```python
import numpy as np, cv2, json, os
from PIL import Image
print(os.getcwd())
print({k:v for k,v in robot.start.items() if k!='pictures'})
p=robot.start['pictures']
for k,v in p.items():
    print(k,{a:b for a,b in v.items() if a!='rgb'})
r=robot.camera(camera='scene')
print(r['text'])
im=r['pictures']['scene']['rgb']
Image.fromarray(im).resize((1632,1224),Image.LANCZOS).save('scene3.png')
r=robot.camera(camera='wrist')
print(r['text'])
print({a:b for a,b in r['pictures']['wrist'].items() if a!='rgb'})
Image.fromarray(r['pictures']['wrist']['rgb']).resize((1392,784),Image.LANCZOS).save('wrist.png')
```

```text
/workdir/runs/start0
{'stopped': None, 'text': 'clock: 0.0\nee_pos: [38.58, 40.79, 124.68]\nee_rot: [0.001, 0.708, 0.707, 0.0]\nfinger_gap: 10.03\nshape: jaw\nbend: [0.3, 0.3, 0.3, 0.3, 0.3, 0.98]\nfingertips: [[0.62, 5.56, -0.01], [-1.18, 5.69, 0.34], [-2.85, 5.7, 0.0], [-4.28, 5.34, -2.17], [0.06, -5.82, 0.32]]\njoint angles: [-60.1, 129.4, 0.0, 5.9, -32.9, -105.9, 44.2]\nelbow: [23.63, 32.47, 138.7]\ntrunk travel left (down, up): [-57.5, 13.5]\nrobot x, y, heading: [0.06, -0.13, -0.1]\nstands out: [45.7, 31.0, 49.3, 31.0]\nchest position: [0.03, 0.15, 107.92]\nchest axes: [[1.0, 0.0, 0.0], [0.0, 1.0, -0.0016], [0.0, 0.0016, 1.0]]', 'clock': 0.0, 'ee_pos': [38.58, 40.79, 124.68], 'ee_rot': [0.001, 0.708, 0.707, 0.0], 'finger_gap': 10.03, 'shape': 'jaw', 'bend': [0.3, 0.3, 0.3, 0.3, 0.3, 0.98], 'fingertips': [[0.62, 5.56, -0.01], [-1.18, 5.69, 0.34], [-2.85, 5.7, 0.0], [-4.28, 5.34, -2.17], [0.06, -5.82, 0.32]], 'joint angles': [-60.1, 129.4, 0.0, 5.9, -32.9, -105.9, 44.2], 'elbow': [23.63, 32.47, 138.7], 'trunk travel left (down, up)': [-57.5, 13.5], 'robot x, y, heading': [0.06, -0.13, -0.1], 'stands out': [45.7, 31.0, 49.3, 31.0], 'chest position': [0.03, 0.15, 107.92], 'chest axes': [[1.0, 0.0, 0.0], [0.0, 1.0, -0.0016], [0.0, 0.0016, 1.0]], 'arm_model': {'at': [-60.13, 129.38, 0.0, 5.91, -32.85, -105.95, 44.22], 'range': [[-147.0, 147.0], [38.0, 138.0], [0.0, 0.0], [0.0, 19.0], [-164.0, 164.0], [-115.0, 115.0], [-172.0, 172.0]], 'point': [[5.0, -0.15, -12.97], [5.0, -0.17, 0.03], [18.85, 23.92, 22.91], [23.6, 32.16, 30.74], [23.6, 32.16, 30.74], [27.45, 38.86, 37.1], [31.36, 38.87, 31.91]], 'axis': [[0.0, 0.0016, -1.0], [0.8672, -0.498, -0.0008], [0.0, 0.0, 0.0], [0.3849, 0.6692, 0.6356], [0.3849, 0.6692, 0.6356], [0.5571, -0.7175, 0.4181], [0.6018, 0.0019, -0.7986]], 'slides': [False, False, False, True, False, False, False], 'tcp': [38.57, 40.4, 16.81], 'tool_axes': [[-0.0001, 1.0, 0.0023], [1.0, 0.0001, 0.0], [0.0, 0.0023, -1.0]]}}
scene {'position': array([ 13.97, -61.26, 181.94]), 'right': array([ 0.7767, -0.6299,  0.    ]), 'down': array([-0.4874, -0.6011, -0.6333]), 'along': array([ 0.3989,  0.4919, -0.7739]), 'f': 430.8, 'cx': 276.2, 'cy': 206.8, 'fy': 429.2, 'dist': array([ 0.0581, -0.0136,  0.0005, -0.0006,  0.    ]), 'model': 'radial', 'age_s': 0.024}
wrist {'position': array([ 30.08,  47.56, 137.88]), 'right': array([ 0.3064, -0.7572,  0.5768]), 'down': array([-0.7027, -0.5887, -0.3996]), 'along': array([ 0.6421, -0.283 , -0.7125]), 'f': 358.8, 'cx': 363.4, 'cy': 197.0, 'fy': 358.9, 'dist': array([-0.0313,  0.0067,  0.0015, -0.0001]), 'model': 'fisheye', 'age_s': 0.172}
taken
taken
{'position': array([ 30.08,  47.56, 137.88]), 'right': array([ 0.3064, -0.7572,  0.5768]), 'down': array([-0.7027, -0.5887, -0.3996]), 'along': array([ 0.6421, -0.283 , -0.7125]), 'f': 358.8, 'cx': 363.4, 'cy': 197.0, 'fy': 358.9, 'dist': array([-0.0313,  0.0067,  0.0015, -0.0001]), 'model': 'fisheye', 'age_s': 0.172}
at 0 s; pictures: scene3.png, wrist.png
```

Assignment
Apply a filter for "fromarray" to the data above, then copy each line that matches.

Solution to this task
Image.fromarray(im).resize((1632,1224),Image.LANCZOS).save('scene3.png')
Image.fromarray(r['pictures']['wrist']['rgb']).resize((1392,784),Image.LANCZOS).save('wrist.png')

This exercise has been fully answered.